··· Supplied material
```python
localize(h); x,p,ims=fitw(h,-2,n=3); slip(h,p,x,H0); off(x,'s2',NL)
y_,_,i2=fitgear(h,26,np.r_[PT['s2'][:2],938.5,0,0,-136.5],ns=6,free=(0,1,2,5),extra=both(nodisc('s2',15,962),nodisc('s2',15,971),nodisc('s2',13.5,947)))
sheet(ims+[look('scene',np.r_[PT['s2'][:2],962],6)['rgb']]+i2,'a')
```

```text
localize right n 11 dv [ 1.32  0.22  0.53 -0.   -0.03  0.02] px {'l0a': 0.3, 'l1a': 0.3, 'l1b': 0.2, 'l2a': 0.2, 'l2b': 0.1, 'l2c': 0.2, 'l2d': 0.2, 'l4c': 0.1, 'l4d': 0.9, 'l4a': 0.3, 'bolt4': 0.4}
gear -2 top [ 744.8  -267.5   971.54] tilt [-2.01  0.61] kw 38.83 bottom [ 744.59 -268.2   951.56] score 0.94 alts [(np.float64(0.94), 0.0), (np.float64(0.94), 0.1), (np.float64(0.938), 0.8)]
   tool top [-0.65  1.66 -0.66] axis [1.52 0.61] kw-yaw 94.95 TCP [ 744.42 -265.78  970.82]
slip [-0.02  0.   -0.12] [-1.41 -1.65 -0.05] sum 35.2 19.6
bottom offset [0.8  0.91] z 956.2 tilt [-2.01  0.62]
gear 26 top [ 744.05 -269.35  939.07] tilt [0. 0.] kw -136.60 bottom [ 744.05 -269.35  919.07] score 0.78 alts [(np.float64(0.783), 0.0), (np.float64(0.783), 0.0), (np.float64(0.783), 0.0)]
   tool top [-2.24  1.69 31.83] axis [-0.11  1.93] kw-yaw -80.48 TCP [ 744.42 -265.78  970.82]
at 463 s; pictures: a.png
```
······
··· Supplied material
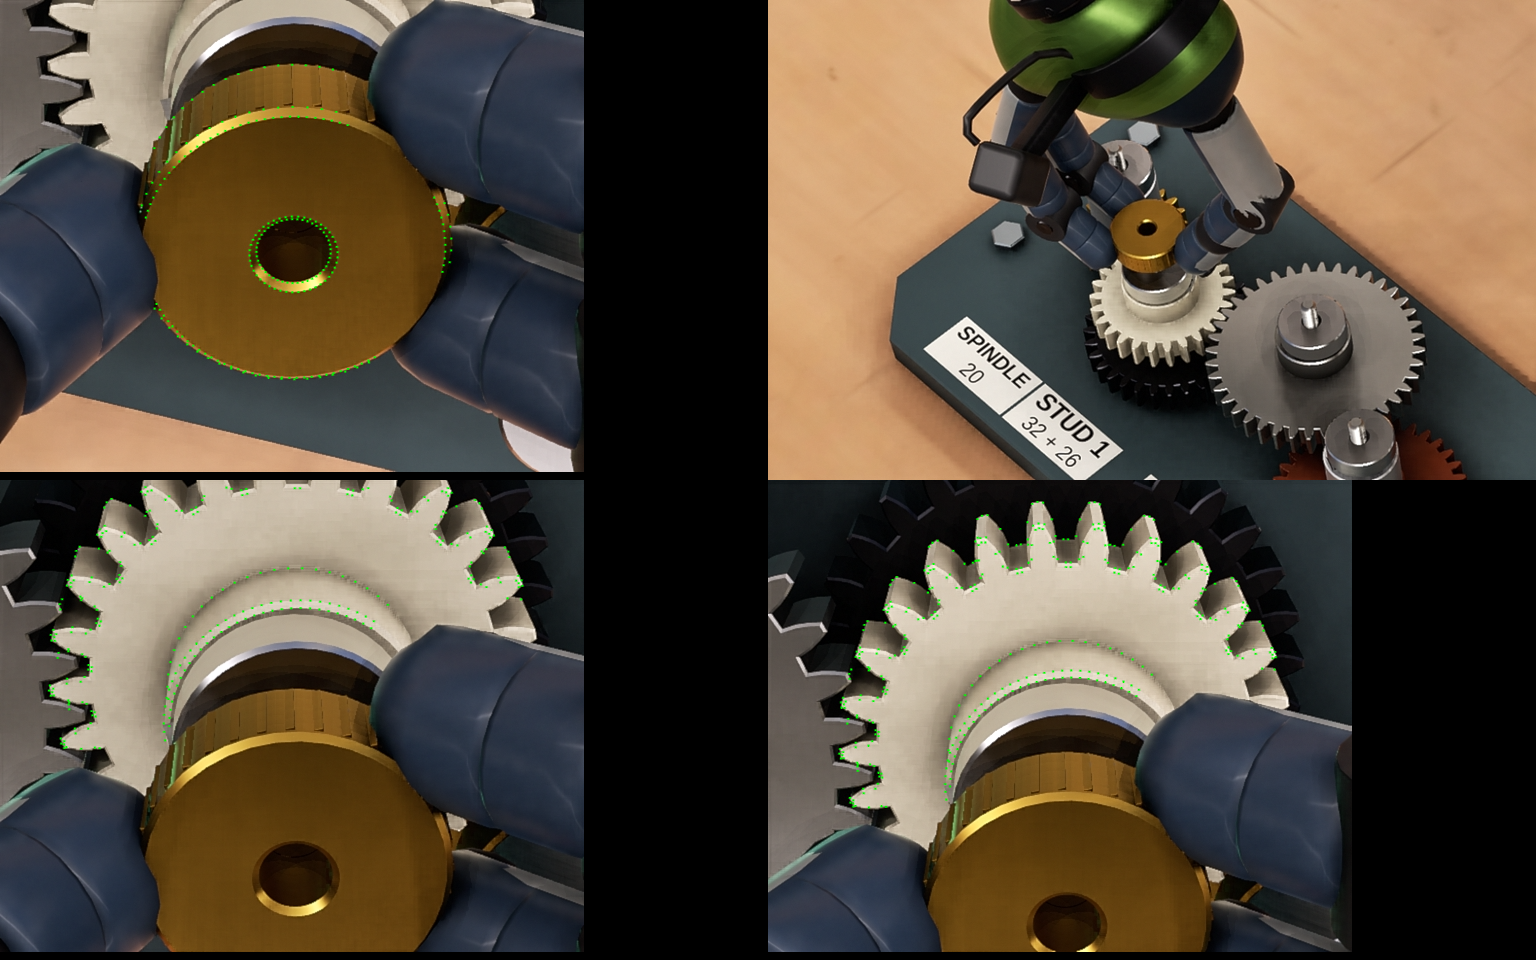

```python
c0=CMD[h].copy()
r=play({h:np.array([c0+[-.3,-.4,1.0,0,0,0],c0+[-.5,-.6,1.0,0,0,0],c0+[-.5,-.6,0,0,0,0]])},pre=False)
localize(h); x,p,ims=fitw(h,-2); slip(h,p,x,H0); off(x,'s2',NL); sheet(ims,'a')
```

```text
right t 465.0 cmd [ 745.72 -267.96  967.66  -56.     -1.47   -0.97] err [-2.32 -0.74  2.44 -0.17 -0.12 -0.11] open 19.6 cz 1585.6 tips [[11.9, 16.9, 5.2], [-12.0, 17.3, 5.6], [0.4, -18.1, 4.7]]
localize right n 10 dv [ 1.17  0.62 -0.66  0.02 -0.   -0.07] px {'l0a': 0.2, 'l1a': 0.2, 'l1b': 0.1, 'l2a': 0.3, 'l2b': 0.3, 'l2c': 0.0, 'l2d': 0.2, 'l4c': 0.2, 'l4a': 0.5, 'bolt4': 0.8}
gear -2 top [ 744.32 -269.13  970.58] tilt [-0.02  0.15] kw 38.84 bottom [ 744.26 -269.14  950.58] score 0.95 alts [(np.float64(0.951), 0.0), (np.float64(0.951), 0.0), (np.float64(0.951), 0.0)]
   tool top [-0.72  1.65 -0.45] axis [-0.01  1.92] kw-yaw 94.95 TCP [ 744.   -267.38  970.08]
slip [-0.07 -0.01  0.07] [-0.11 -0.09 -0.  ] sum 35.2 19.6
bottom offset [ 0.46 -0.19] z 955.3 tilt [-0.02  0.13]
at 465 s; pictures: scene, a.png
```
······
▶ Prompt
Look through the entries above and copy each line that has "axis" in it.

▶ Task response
   tool top [-0.65  1.66 -0.66] axis [1.52 0.61] kw-yaw 94.95 TCP [ 744.42 -265.78  970.82]
   tool top [-2.24  1.69 31.83] axis [-0.11  1.93] kw-yaw -80.48 TCP [ 744.42 -265.78  970.82]
   tool top [-0.72  1.65 -0.45] axis [-0.01  1.92] kw-yaw 94.95 TCP [ 744.   -267.38  970.08]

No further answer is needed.